I was reading Arundhati Roy’s take on COVID19 in India, I encourage you to read her reflections and test against your privilege. She describes this pandemic as a portal, a gateway between one world and the next. Her call to action is to walk through lightly, with little luggage, ready to imagine another world. And ready to fight for it.

Like Doctor Who in the Tardis, what do you see through this portal? A more equal world lying on the other side where there is a guaranteed minimum income, where there is free child-care, where hotels house the homeless, where those stranded on boats get health checks and taken to hospital if they need care. I long for a world where no one dies alone and nursing homes are not concentration camps for the aged and infirmed. Gender diversity is celebrated into the tapestry of a mature society and we all get to appreciate one another without constant references to our sexual identity. Where isolation and quarantine restrictions are self-imposed because we go to our rooms when we need to take a breath and settle down so as to cause no harm to those around us.

I am pretty happy we have decided we can’t have it all. We can’t have a growth at all costs economy and roofs over everyone’s heads, health care and education. We have to make choices and in Australia, despite a neo-liberal government, through the power of democracy of organised lobby groups and advocacy like unions and business councils, the elected officials have been strong armed into turning our taxes, reserves and capacity to raise debt for the greater good. I think this is our best collective selves turning up to meet the virus and I am hoping it gives us all a taste of how quickly public policy can change things – we don’t have to have months and months of referendums and navel gazing to do the right thing. Organised collectives in touch with their members and the everyday lives of what matters working together is possible.

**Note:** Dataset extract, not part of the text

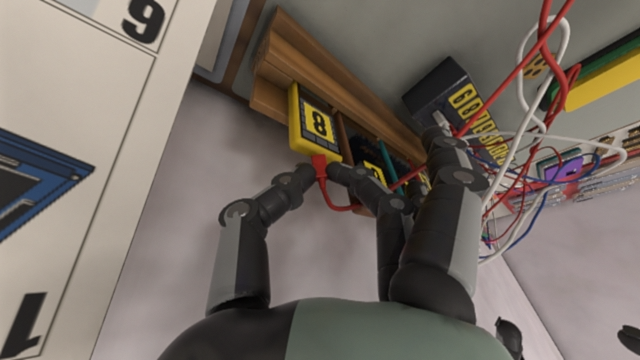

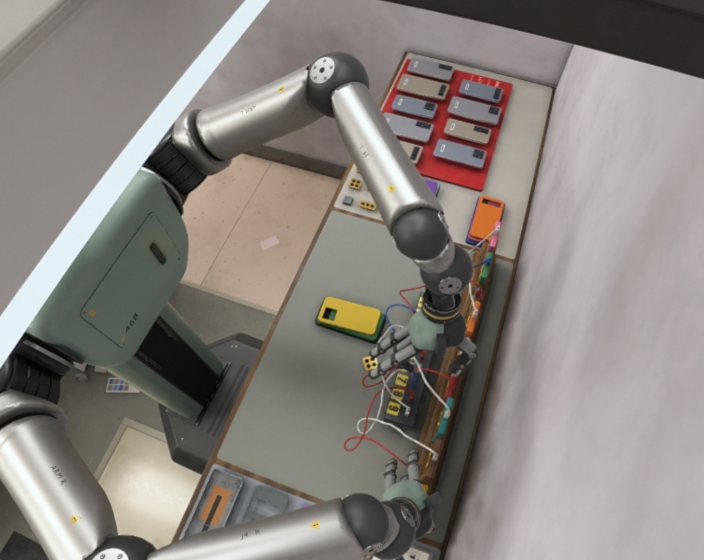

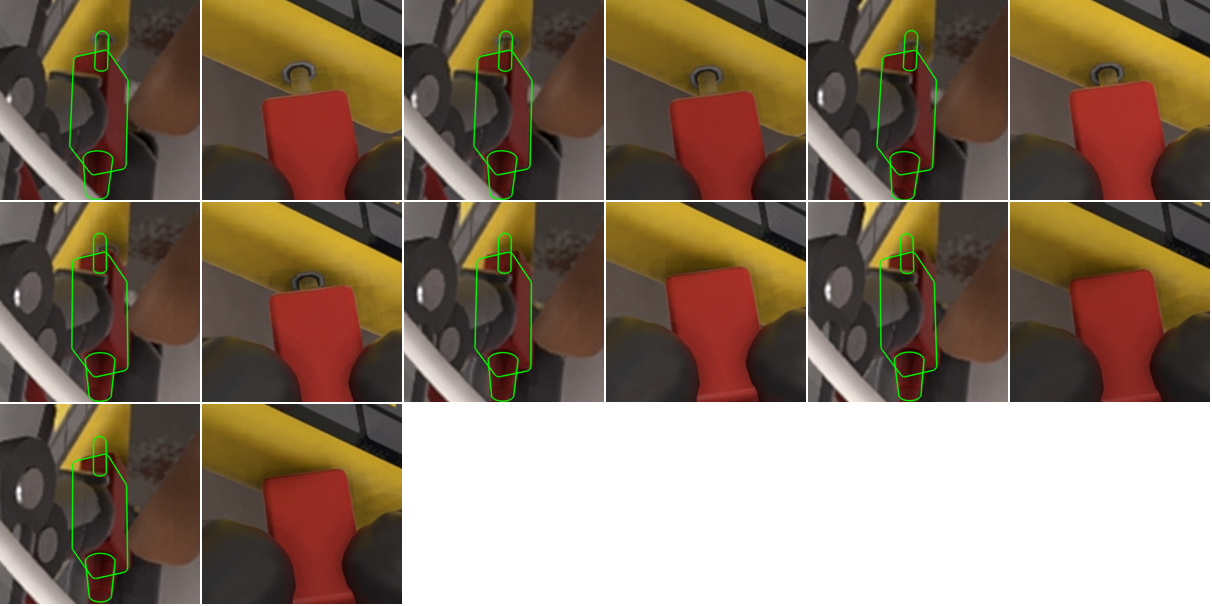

What I see through the portal, is more collective action, more radical generosity, more radical localism, more cosmolocalism. We can push reset very quickly and this pandemic has demonstrated that in some countries or we can ignore it and some countries have done that too. In the post pandemic world those countries who have been able to see a more collective future will be stronger and more agile. I fear for friends and communities in the USA where planes are still flying, and where the idea of the collective is generally weak, and collectives are not as well organised. We know that sometimes David can beat Goliath (deep bow of gratitude to Cesar Chavez and Marshall Ganz) and this is a time where individual actions build the collective safety net for this and future generations.

The humble soul staying at home is making the world a better place and that is the activism essential for this day and collective action needed for our times. We are being apprenticed into the a new way of thinking about what it means to support our most vulnerable and we will need the practice for a bit longer so it sticks and builds the collective muscle memory and we have a point of reference when we get to the other side.